Depending on how long you've been toying with computer hardware, you might remember the first time you ever saw a heatsink on a CPU, or the first time you saw a fan covering the cool AMD, Cyrix, or Intel logo on your chip. Heat has always been a problem with CMOS (Complementary Metal Oxide Semiconductor) devices like the CPU in the system you're reading this review on, or even the chip that is driving the video card which is displaying the thousands of pixels flickering away on your monitor, and the search for an efficient, and cost effective way to remove the problem has been present ever since the days of the first microprocessors. While no one company has managed to completely rid the industry of the problem, there is one company that has made an obvious step in the right direction towards solving the problem, Kryotech. Kryotech Cool K6-2

At the E3 Expo in May 1998 the South Carolina based company, founded by a collection of college graduates with a vision, showed off their latest creation, the Kryotech Cool K6-2 running alongside an unaccelerated K6-2 processor that AMD debuted at the very same show. The results were amazing, and the product looked promising, 7 months later, we're finally seeing a final product and the results are barely deserving of a pat on the back. Is the Cool K6-2 500 really too little too late or is there something else we must consider?

Vapor Phase Refrigeration

Let's first discuss the technology behind the Kryotech Cool K6-2 system, and the Kryotech design in general. When you open up your kitchen refrigerator you're greeted by a refreshing gust of cold air courtesy of a technology that has been literally right under our noses for decades, and a technology Kryotech took the first step in moving towards becoming a desktop computer cooling solution. You're all probably familiar with the old household refrigerant, freon. In the early 90's freon was quickly replaced as a refrigerant by a more environmentally safe alternative, and that is exactly what the basis for Kryotech's cooling solution is. Vapor Phase Refrigeration, as the technology is referred to, uses the physical properties of a refrigerant like the one mentioned above to achieve an effective level of cooling, by taking the refrigerant stored in a liquid form and heating it to the point where a phase change is initiated converting the liquid to a gas which cycles through the cooling system and is returned to a compressor which initiates another phase change and compresses the gas to a near-liquid form. This enables the heat to be removed from the source, and the cooling system itself to remain self sufficient.

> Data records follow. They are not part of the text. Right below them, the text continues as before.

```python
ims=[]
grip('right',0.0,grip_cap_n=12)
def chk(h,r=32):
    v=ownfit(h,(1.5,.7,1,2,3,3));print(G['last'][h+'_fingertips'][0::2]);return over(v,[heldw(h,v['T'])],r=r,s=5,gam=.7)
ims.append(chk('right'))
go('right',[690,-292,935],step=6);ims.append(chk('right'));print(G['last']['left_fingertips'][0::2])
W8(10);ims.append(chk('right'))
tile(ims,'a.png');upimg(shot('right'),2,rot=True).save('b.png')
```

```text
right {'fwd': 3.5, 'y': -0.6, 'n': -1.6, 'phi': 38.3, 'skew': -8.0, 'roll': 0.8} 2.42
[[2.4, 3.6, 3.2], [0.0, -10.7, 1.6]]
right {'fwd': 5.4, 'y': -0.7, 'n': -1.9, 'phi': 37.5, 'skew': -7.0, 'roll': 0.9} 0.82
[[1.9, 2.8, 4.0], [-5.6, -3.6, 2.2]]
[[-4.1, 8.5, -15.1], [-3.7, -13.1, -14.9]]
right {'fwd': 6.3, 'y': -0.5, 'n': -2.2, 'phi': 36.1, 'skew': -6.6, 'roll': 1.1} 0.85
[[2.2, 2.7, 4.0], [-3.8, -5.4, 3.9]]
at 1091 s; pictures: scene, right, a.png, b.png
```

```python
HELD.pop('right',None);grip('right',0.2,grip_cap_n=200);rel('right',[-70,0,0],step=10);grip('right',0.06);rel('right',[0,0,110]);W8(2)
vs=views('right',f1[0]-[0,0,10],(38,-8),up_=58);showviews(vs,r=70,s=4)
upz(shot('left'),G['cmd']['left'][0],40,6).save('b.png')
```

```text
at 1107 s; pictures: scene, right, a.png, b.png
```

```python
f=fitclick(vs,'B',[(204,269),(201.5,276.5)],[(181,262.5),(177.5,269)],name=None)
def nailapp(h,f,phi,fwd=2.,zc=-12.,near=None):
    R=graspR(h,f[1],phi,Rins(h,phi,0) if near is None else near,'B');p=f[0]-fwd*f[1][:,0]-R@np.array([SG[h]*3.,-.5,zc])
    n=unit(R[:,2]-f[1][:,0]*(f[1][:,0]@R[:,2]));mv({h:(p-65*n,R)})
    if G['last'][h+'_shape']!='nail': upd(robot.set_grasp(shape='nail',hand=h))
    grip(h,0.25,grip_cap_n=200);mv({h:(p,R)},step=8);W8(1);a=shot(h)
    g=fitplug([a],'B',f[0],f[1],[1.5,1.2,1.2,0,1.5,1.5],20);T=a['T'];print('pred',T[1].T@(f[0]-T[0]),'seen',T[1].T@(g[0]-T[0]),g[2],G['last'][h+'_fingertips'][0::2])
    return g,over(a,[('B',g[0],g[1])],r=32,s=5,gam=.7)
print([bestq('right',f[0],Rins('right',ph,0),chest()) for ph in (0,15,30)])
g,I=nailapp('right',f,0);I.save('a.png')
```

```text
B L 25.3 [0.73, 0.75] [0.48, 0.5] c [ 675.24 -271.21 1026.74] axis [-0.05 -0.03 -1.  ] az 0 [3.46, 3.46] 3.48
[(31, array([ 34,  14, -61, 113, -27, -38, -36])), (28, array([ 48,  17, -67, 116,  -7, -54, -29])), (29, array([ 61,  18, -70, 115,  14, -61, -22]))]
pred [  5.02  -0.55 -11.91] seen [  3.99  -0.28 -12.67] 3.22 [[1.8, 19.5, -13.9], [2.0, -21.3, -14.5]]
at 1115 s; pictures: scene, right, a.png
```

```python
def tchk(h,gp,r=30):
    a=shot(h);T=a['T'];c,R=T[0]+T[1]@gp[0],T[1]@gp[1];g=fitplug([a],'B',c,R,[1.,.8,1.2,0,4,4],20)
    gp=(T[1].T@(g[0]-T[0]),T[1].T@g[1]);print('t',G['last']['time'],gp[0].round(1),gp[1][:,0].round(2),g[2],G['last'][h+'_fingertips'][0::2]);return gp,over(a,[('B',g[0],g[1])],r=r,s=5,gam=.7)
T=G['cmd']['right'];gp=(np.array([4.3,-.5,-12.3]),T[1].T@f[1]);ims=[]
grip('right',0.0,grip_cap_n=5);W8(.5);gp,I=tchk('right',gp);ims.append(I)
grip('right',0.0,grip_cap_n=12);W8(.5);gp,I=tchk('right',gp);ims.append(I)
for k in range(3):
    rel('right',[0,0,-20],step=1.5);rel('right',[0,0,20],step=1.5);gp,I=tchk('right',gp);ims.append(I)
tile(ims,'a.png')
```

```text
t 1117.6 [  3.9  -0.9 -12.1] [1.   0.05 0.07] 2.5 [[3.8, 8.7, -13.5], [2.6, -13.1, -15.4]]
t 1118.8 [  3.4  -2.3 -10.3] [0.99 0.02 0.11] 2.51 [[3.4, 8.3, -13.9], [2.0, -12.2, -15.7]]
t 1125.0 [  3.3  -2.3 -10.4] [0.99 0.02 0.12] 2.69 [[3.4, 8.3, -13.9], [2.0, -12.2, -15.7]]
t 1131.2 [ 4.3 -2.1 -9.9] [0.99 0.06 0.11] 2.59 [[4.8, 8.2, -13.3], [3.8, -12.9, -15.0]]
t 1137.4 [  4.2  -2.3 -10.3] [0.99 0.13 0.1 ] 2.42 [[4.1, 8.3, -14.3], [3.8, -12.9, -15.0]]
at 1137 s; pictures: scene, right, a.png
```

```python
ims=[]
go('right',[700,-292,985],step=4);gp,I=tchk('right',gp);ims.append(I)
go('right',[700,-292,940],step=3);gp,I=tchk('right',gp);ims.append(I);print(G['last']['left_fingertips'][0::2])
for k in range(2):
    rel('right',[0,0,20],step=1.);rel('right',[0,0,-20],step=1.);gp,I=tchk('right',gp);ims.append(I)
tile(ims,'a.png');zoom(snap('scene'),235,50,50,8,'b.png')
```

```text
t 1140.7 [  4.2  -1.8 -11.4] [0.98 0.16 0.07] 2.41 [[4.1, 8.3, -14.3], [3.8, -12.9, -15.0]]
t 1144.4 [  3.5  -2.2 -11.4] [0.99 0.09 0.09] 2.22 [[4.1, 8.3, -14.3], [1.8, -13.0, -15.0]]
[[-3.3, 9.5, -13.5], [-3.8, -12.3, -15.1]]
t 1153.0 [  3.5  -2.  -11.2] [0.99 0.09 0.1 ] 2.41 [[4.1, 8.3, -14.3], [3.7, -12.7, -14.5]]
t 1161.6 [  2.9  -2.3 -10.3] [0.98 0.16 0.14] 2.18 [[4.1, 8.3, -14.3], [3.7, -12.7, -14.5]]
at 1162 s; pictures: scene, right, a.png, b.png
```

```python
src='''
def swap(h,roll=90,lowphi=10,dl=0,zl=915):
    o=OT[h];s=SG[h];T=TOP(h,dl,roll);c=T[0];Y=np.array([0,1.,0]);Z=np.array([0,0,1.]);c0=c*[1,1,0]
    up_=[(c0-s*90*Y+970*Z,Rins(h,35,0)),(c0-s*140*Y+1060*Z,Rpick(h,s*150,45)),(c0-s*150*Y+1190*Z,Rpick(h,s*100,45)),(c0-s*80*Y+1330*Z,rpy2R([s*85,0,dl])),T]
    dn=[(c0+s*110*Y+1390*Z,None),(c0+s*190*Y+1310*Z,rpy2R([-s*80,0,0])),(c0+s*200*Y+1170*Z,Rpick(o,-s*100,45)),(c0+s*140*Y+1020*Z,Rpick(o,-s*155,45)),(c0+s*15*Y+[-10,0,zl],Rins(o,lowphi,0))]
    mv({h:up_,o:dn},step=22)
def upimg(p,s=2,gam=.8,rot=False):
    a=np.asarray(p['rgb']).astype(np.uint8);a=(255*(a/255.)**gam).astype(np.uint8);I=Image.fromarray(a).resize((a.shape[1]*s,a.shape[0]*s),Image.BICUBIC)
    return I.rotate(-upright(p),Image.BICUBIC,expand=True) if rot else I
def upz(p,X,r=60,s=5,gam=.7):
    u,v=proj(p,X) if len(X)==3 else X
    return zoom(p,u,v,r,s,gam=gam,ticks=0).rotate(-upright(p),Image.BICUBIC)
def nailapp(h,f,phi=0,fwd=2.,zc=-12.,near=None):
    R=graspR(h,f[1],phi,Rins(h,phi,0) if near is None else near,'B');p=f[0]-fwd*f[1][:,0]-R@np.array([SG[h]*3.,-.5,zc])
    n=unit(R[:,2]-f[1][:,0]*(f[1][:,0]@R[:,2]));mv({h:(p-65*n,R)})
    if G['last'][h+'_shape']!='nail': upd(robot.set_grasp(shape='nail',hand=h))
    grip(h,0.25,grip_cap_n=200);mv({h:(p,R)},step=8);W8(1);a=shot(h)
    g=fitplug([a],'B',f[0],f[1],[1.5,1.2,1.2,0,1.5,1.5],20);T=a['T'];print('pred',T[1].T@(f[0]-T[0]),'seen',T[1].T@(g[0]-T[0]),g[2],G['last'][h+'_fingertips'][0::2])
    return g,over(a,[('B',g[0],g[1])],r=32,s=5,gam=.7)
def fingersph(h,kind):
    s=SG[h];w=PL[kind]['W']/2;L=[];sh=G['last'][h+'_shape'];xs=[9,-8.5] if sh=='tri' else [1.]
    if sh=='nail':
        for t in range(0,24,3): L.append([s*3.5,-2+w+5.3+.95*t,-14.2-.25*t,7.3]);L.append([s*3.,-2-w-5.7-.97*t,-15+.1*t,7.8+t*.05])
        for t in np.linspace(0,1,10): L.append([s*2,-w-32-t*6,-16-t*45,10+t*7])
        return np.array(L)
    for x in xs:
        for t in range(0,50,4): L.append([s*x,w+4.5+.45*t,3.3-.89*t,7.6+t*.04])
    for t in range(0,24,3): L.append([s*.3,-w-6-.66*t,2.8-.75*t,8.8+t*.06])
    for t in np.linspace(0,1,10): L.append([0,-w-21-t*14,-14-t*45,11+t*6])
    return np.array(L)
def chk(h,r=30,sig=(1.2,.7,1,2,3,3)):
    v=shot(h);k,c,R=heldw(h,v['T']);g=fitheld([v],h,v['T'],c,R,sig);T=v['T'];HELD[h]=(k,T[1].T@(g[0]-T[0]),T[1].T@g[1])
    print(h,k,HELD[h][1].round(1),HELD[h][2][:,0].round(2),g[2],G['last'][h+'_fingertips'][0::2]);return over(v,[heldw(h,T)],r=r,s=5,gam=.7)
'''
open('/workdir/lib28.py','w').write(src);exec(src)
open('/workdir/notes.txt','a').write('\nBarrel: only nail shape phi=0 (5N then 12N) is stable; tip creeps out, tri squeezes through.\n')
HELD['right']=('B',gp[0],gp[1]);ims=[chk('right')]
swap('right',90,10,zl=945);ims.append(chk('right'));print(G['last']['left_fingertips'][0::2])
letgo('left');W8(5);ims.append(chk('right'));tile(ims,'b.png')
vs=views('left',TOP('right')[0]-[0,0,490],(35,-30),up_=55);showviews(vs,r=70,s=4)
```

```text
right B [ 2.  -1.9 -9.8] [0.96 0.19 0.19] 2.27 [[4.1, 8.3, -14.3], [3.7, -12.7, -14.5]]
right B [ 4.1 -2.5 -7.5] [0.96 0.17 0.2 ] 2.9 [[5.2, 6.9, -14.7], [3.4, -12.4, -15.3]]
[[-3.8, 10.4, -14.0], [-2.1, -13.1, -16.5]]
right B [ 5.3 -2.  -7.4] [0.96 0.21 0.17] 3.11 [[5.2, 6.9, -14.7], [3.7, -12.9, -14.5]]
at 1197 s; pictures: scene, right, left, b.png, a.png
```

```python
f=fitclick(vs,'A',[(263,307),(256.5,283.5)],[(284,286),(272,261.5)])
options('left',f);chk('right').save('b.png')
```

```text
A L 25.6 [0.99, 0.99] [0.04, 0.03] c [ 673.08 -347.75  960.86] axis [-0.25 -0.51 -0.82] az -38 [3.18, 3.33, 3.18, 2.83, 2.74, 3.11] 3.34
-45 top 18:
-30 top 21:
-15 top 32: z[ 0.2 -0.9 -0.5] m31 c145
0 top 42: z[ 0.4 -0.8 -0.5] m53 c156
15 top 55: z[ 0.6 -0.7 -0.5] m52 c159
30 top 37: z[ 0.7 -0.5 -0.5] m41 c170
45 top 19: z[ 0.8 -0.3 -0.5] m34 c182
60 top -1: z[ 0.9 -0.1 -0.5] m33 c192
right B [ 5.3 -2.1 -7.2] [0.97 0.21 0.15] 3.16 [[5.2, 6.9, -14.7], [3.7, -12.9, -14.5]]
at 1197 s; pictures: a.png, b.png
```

Kryotech claims that Vapor Phase Refrigeration is 50 times as effective as traditional forced air cooling (your standard heatsink/fan combo cooling device) and 5 times as effective as forced liquid cooling. Using Vapor Phase Refrigeration, Kryotech has been able to allow their products to run at levels around -40 degrees Celsius, an achievement which opens new doors for desktop computing opportunities, the biggest of which happens to be overclocking.